For Pocketful of Quarters, the bulk of the no-action letter is a list of 10 token related limitations that are quite restrictives about their usage, especially in and out of the platform.
For the above reasons (and further intricacies), the Reg A+ bar is simply too high for most blockchain startups. It doesn’t fit the typical startup lifecycle when companies spend their formative years trying to reach product-to-market fit via several iterations, while relying on VC funding to grant them limited financial runways until they reach milestones. Imagine if an average Seed or Series A venture round were to be padded by an extra $2M (which could be 50% of the total funding), just to go through a Reg A+ process.
The reality is that most startups don’t have the resources, money, time or energy required to jump through these hoops, just because it is the process that the SEC is suggesting. Fitting everything into existing frameworks is not the best way to encourage innovation, and is a slap in the face of entrepreneurs. Innovation and regulation are clashing.
Is there a Will to Innovate on Regulation?
It is lame and disgenious for the SEC to dig their heels into the 1933 Securities Act and claim their hands are tied by it. The SEC has previously shown they do have flexibility in amending provisions and requirements, such as in this 2019 update, SEC Proposes Offering Reforms for Business Development Companies and Registered Closed-End Funds.
At a time when even some existing SEC regulation has been criticized for being daunting on small tech companies, how can such a serious process like Reg A+ be the standard for tiny tech startups that have limited checkbooks and resources? Here’s another recent update from the Securities and Exchange Commission to modernize and simplify certain disclosure requirements in Regulation S-K designed to simplify compliance for small companies, the FAST Act Modernization and Simplification of Regulation S-K: A Small Entity Compliance Guide.

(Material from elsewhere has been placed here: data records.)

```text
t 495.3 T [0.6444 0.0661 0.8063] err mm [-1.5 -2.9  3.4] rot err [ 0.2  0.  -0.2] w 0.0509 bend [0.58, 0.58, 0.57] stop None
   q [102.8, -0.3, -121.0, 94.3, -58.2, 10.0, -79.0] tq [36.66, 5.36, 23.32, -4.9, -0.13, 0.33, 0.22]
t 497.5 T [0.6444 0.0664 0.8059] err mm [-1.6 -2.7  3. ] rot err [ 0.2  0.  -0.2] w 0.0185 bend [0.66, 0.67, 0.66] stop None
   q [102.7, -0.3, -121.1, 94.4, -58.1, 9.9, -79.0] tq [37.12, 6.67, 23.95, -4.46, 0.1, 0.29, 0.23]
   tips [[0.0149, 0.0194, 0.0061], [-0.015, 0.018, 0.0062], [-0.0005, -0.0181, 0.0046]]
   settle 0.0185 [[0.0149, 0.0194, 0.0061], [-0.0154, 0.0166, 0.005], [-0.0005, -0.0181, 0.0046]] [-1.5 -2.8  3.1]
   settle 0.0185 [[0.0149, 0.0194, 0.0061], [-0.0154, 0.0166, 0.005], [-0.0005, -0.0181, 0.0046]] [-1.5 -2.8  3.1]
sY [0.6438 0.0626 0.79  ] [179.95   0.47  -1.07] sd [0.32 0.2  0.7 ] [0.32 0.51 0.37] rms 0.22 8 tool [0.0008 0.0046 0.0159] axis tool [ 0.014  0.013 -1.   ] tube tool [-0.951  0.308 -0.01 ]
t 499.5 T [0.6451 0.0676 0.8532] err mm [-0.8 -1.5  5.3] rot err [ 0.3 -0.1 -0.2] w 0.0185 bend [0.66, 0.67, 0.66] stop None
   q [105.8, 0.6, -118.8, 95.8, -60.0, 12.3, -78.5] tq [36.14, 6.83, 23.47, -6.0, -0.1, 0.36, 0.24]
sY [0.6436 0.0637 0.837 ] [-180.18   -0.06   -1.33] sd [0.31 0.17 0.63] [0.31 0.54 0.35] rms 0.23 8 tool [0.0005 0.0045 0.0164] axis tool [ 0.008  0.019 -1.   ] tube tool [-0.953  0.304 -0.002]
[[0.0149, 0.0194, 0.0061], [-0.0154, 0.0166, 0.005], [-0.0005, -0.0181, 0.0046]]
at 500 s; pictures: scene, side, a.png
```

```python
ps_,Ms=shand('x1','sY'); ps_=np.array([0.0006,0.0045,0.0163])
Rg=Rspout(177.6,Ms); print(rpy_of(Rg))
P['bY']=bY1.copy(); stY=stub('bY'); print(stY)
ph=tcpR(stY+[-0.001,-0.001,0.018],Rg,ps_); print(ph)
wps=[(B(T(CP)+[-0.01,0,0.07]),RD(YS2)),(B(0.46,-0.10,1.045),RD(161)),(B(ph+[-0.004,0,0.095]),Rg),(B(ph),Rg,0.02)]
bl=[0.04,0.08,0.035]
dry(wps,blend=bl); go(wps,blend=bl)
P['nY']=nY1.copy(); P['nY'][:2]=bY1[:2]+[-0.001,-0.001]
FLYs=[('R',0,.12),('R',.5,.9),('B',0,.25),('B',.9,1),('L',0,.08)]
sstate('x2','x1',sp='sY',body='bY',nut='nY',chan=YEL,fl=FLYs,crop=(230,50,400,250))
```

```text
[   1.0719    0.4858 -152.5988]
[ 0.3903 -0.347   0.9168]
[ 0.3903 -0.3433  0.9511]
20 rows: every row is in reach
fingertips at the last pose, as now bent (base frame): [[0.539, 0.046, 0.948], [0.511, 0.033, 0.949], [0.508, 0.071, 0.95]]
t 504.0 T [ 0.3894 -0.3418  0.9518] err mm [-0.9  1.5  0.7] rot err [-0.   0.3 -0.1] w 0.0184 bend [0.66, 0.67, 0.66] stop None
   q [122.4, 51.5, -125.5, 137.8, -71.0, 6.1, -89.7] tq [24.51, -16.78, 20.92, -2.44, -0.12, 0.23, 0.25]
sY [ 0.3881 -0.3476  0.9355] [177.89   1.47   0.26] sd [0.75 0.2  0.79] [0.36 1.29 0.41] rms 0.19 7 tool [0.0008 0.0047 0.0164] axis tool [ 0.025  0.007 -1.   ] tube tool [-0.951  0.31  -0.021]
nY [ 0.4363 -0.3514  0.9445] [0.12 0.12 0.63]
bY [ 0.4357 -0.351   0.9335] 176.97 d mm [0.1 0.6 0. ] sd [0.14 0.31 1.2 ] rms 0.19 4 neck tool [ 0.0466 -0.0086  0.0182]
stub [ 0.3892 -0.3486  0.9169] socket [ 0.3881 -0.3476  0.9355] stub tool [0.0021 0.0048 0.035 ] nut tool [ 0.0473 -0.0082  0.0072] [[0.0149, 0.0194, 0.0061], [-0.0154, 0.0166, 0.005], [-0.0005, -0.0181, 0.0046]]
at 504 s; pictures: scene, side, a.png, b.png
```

Given that the SEC has shown they can implement updates, why don’t they meet the blockchain industry half-way by proposing a new registration process, specifically designed for token offerings?
Yes, the SEC has dozens of existing processes and a long Forms List for a variety of rules and Acts, but why not recognize that token-based registrations have unique enough characteristics to warrant a related amendment resulting in a more prescriptive and clear process that companies could actually follow without guesswork?
For example, take the Blockstack FAQ and turn it into a user-friendly registration process that doesn’t cost $1.5M-$2M in legal fees, but maybe $250K at the most.
Yes, there is a fine balance between pleasing regulators, forewarning investors and empowering users, but I’m not sure that the current regulation paths are so easily navigated.
The reality is that Reg A+ is not the type of invasive surgery that most blockchain startups are calling for. There simply aren’t enough tech companies who are willing (or able) to be strung along by the SEC so early in their start-up life. This kind of process would have killed projects like Ethereum and many others that avoided it by seeking external regulatory jurisdictions, or just being lucky by being early when the SEC’s radar was not so sensitive towards token-based offerings.
Indeed, the SEC was able to show that you can follow their existing framework, and “do tokens”, but these were exceptional cases that came with a restrictive straitjacket. There’s a popular French proverb that comes to mind,- “Une hirondelle ne fait pas le printemps”, and it means:
“The appearance of one sparrow doesn’t signal the arrival of spring.”